The roots of social work and other helping professions run deep in community-based connections, and joining with local faith-based entities to explore strengths and challenges is essential to good organization and planning.
Far too often, however, resources in the community go unnoticed, only revealing themselves to social work scholars and professionals when they immerse themselves among those they are trying to help. As the preceding pages demonstrate, local religious institutions have a long tradition of emphasizing and promoting community development and communal assistance. And these entities are usually best placed to serve those most in need—right in the communities where they live, work and pray.
By and large, faith-based entities are more than eager to partner with local scholars and professionals. The Congregational Nurse Program in Greensboro, NC, where I teach, is a telling example of how, in many cases, religion-based organizations welcome help in attending to their congregations’ needs.
A decade ago the Greensboro nurse program was well established and doing great work in the community. But until a chance encounter between a nurse in the program and a social work professor at a local university, the Congregational Nurse Program was not on the radar of any of the area’s campuses. The program’s coordinator had reached out to local universities to explore how students could study social work by working alongside nurses to meet the needs of the community’s most vulnerable, but nothing came of the effort.

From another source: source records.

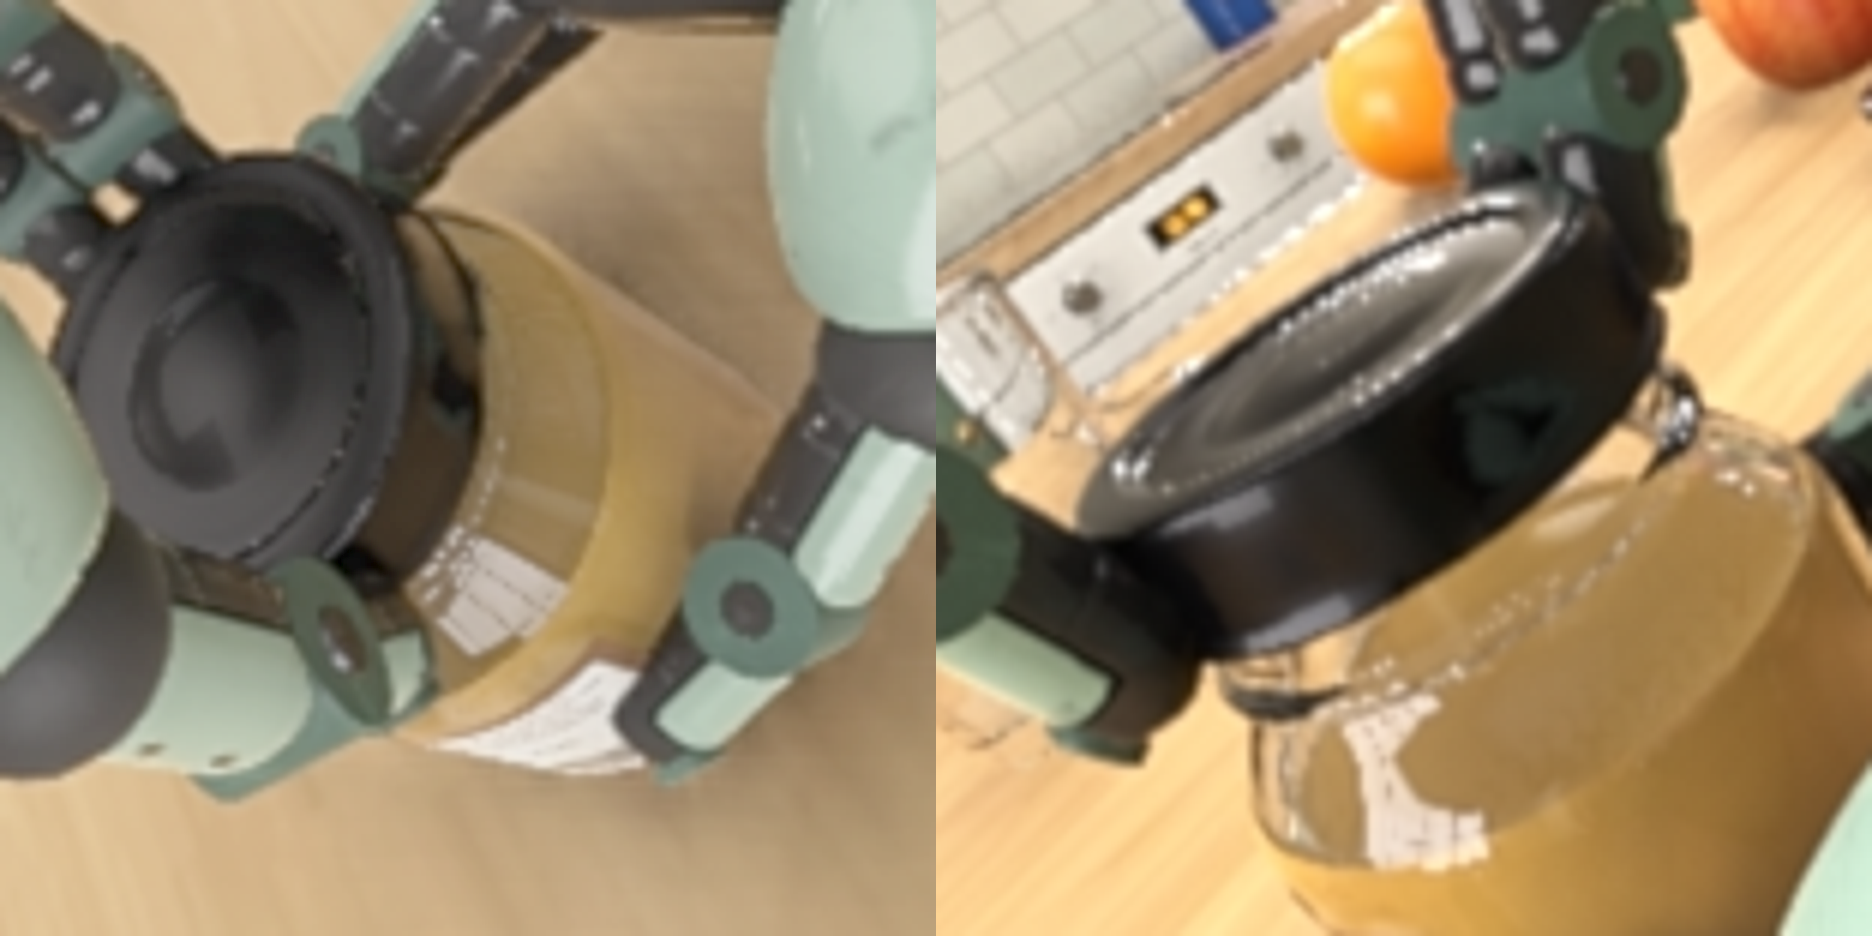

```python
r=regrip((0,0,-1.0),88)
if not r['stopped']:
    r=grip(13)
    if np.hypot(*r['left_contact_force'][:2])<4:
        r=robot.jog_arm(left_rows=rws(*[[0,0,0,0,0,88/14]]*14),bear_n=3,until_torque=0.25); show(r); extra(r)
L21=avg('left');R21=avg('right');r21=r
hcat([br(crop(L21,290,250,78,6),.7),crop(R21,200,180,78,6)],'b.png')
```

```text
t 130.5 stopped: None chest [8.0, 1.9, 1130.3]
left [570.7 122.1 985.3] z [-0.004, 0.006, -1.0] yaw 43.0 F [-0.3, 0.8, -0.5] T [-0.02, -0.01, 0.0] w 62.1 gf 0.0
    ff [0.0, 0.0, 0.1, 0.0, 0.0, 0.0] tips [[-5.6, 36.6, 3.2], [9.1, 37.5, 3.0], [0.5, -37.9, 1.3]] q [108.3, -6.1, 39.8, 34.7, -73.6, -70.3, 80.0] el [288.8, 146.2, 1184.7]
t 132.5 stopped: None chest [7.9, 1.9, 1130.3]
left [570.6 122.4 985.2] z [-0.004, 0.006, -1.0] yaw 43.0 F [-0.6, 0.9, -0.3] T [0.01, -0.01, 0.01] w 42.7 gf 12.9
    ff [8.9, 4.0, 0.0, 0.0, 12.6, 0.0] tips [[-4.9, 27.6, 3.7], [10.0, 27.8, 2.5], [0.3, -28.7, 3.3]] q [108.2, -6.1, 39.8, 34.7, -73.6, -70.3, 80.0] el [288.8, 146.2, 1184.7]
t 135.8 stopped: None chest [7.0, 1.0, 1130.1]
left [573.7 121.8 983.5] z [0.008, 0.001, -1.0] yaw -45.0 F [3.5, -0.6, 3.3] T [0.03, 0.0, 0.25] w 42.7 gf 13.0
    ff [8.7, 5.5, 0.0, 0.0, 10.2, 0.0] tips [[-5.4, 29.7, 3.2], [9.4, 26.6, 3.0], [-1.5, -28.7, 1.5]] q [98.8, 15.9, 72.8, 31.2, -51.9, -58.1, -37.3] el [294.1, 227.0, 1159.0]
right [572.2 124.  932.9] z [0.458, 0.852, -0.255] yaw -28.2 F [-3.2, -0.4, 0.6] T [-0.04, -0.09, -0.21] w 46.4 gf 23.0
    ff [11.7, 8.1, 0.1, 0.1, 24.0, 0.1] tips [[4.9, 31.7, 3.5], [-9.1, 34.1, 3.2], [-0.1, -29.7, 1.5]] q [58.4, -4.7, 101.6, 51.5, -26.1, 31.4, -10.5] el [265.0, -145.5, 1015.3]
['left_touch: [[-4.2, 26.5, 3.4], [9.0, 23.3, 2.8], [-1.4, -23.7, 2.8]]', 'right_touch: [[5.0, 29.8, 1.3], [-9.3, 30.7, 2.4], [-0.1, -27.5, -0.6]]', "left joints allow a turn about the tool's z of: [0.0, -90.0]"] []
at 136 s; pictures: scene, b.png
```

It took that chance encounter a decade ago for the collaboration to come to fruition. Together with the Congregational Nurse Program, our social work department at the University of North Carolina Greensboro created a field education unit that paired social work students with congregational nurses. Our collaboration, in turn, resulted in a far deeper effort: Two university social work programs, together with a local philanthropic organization with faith-based roots and an established group of nurses in the community, working to provide an array of services to people whose needs were not being met by traditional providers.
Through this action research project, today we have a well-coordinated team of social work students, nurses and community health workers stationed in more than 50 locations around Greensboro. Much of the effort is located in churches and synagogues, as well as in faith-affiliated shelters for those experiencing homelessness.
What we have discovered is that coming to church to see that nice nurse or social worker holds far less stigma than, say, going into a mental health clinic, or even a doctor’s office. At our locations we can screen for health problems, assess mental wellness and identify needs—all without anyone else knowing anything, except that someone went to church.
The same can be said for shelters for those experiencing homelessness. By embedding ourselves in the shelters, we have become part of the service array, and can be where those in need are. Our initial collaboration with the Congregational Nurse Program eventually led to funding for an integrated health clinic in the local day shelter. Today, our students are an integral part of the clinic, which addresses medical and behavioral health needs, and are involved in a wide range of activities.
Of course, not all faith-based organizations are interested in these types of partnerships. But many are.
Relationship building is invaluable in the helping professions, allowing for a melding of missions among often fundamentally different institutions. My university’s partnership with the Congregational Nurse Program and a local philanthropic organization, the Cone Health Foundation, exemplifies how relationship building can overcome the financial and organizational hurdles that often stymie efforts to help those in need.
Because we locate ourselves in local churches, synagogues and shelters, there is little to no overhead cost to our program. We do not have to rent an office, pay for utilities, or buy expensive equipment. We rely on the resources generously provided by entities in the community. And they, in turn, have come to rely on our knowledge and our students’ engaged labor.
The partnerships we have established in Greensboro are rich with opportunities to address unmet needs, all while educating the next generation of professional social workers through immersion in the community. Such joining of forces, as the articles in this volume illustrate, best leverage the respective skills and resources that different institutions bring to the table. It is our hope that the insights in these pages will inspire others to take a deeper look at religiously affiliated helping and the many possibilities it holds for effective cooperation.